Εὔτυχος : we are not old what position he occupied, but there is no hint that he was a servant. ἐπὶ τῆς θυρ.: on the window sill there were no windows of glass, and the lattice or door was open probably on account of the heat from the lamps, and from the number present the fact that Eutychus thus sat at the window points to the crowded nature of the assembly, cf. 2 Kings 1:2, where a different word is used in LXX, although θυρίς is also frequently found. καταφερ. ὕ. β.: the two participles are to be carefully distinguished (but R.V. does not); “who was gradually oppressed,” or “becoming oppressed with sleep,” present participle; “being borne down by his sleep,” i.e., overcome by it, aorist.

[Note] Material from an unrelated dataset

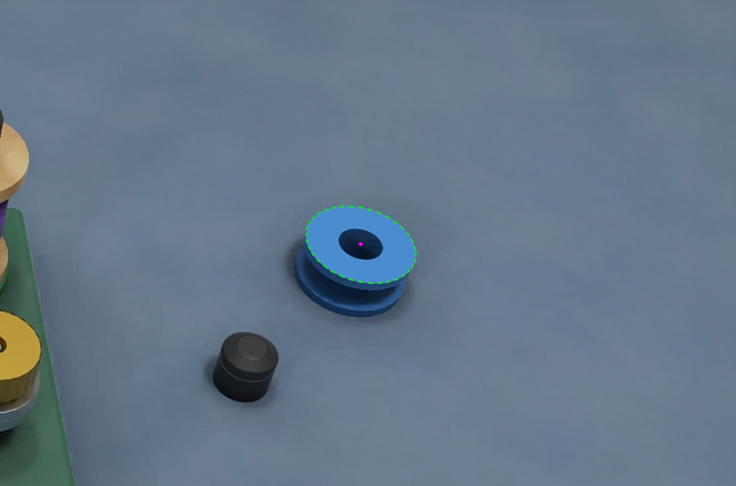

Rendall takes ἐπὶ πλεῖον with κατενεχθεὶς (so W.H [333] margin), “and being still more overcome with the sleep,” but the words are usually taken with διαλεγ. See Bengel, Nösgen, Alford, Holtzmann, Weiss, Ramsay, Page on the force of the participles: “sedentem somnus occupavit … somno oppressus cecidit,” Bengel. καταφέρεσθαι : used only in Luke in N.T., and in no corresponding sense in LXX; a medical term, and so much so that it was used more frequently absolutely than with ὕπνος in medical writings, and the two participles thus expressing the different stages of sleep would be quite natural in a medical writer. βαθεῖ : one of the epithets joined with ὕπνος by the medical writers, see Hobart, pp. 48, 49, and his remarks on Luke 22:45, p. 84. The verb is also used in the same sense by other writers as by Aristotle, Josephus, see instances in Wetstein, but Zahn reckons the whole phrase as medical, Einleitung, ii., p. 436. καὶ ἤρθη νεκρός : the words positively assert that Eutychus was dead they are not ὡσεὶ νεκρός, cf. Mark 9:26, and the attempt to show that the words in Acts 20:10, “his life is in him,” indicate apparent death, or that life is still thought of as not having left him (so apparently even Zöckler, whilst he strongly maintains the force of the preceding words), cannot be called satisfactory; see on the other hand Ramsay, St. Paul, pp. 290, 291, and Wendt, in loco.

[333] Westcott and Hort's The New Testament in Greek: Critical Text and Notes.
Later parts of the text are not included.